Foreign Banks Face Tough Entry / Expansion Route
Mar. 31 – Indian financial policymakers have decided to adopt a reciprocity model for allowing foreign banks to set up branches or subsidiaries in India. They will also want foreign banks to list on the Indian bourses in order to have a presence in the Indian market.
The Committee on Financial Sector Assessment (CFSA) appointed jointly by RBI and the finance ministry announced a roll back of plans prior to the G20 meeting due to the financial crisis and consequent worldwide failure of major banks. Four years ago, the Reserve Bank of India had drawn a roadmap for allowing foreign banks wider access to the Indian market.
The CFSA in its report said that foreign banks could operate in the country either through branches or the subsidiary route, subject to the principles of reciprocity. It noted that while the branch licensing policy ought to be consistent with the country’s WTO commitments, licensing of branches would continue to be based on reciprocity, the Economic Times reported.

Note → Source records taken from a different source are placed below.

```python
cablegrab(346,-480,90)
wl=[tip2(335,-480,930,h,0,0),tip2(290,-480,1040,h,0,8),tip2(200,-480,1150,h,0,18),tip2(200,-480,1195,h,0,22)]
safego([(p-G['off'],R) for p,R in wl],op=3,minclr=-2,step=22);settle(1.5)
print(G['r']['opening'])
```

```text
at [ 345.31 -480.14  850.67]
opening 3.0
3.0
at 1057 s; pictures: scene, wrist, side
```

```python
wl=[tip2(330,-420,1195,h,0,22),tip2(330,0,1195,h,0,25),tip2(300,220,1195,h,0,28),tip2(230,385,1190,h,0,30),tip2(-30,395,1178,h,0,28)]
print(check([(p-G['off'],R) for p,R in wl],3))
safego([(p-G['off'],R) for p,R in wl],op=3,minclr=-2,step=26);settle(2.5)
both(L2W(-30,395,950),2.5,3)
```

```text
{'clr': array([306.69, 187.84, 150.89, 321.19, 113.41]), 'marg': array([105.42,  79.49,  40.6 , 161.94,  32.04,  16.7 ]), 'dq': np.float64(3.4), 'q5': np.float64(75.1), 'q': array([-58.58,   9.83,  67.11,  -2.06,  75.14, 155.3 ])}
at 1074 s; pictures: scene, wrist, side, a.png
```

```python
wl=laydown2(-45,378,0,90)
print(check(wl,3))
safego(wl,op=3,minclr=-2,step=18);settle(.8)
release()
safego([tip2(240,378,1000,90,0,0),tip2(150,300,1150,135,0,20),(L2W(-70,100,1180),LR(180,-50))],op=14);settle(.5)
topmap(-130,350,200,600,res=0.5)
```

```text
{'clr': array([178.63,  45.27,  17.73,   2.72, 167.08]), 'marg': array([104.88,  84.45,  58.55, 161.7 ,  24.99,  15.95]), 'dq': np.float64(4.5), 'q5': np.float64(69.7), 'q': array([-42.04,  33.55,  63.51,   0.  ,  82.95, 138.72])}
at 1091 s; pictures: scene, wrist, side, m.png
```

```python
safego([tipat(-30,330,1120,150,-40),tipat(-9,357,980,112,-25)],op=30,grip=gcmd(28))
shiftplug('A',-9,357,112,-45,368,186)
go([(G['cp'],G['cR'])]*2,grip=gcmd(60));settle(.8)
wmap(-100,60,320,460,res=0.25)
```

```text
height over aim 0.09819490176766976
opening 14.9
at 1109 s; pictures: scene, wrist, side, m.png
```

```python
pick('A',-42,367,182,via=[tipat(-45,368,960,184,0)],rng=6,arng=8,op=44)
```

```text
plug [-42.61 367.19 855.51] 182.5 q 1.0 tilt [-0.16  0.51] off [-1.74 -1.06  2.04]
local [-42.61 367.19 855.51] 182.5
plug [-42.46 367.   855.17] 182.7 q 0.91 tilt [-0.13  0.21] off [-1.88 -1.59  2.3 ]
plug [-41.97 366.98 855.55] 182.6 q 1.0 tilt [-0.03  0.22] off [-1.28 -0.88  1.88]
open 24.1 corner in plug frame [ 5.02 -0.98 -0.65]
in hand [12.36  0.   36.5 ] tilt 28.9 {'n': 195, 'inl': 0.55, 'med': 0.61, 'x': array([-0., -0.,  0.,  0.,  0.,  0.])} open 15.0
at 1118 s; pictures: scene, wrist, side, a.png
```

Furthermore, the CFSA maintained that foreign shareholding in subsidiaries should not exceed 74 percent and that those regulations that are applicable to private sector banks should also be applicable to foreign banks. Experts feel that European Banks have the most to benefit from the reciprocity model as they too have been open to Indian banks. American banks might have a tougher time due to stricter regulations at their end. The State Bank of India for instance had to wait for over 20 years to get a fresh branch license in the United States.